The IPO steps that companies take differ, but there are 10 crucial IPO stages:
1. Decide to go public
2. Select a lead underwriter
3. Hold a kick-off meeting
4. Submit primary IPO filing documents to the SEC
5. Red herring
6. Start a roadshow
7. IPO pricing
8. Allocation of shares to investors
9. Start trading
10. Manage the post-IPO period
An IPO’s primary purpose is to raise the capital needed for business growth and provide liquidity for existing shareholders. A secondary reason involves increasing the company’s visibility and credibility in the market to enhance brand recognition and its reputation.

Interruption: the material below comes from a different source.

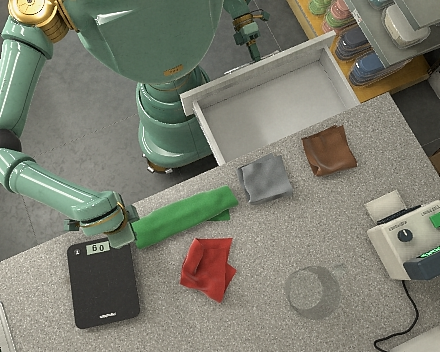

Yes, a company can conduct multiple IPOs over time to raise additional capital by issuing more shares to the public. The secondary IPO follows a similar timeline to the initial public offering.
IPO pricing is a collaborative act between the company and its underwriters to find the perfect balance between raising capital for the company and determining a reasonable valuation that appeals to investors. Underwriters evaluate investors’ interest in the shares and current market conditions through the so-called book-building process to set the IPO’s final price.
The IPO process’s duration depends on various factors, including market conditions, regulations, and the IPO team’s efficiency. Typically, it starts around six months before the offering’s intended date. Ringing the bell is the most exciting part of the journey, but the hours after the shares start trading on public markets are essential. The bank needs to ensure the company’s shares increase in price and are attractive enough for investors, to consider an IPO successful.